А во-вторых, пришлось бы рассказать ей о Валерке. Начались бы расспросы — а кто он тебе, да зачем он тебе, да куда ты лезешь, глупая... Нет. Мама не поможет.
Явиться к папе на службу? Спросить, кто работал вместе с Соколовым — я, мол, его дочка? Еще того не легче.
Майке вдруг вспомнилась школа, шестой класс и возбужденные крики мальчишек: "Математики не будет, математик — враг народа! Литература вместо физики, физичка -враг народа!"
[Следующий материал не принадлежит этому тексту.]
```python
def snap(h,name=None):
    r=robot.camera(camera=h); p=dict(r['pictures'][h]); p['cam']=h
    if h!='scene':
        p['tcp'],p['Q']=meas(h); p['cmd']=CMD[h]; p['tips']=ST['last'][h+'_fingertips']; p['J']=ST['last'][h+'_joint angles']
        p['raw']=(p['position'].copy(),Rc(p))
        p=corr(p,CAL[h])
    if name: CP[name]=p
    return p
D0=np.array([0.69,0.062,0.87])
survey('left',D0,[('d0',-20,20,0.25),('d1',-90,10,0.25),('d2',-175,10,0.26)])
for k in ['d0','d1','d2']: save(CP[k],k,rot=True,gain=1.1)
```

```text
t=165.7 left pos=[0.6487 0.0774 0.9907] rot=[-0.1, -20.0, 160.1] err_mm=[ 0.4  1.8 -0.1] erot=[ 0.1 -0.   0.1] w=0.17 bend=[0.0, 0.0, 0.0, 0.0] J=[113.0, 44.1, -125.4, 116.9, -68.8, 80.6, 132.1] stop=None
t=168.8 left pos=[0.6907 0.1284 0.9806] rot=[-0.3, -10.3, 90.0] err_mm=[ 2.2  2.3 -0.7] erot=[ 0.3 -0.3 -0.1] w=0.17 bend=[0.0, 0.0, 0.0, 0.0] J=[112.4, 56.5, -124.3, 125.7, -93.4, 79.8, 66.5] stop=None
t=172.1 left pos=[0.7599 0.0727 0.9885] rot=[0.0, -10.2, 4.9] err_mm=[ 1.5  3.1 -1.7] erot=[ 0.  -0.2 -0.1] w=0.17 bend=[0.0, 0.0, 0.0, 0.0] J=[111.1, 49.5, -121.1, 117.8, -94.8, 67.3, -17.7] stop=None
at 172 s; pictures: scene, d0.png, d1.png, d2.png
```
Тогда Майку мало заботила судьба учителей. Она приходила домой и жаловалась отцу:
"Ну вот, теперь пока-а еще нового математика найдут, да пока-а мы всё пропущенное нагоним — это ж сколько задавать будут! Сутками зубрить придется! Экзамены ведь на носу! А жить-то, жить когда?!"
Но папа не сочувствовал ей. Ни капельки. Он всегда отвечал так: "Дело учителя — проверить твои знания, а учиться ты должна сама, без понуканий".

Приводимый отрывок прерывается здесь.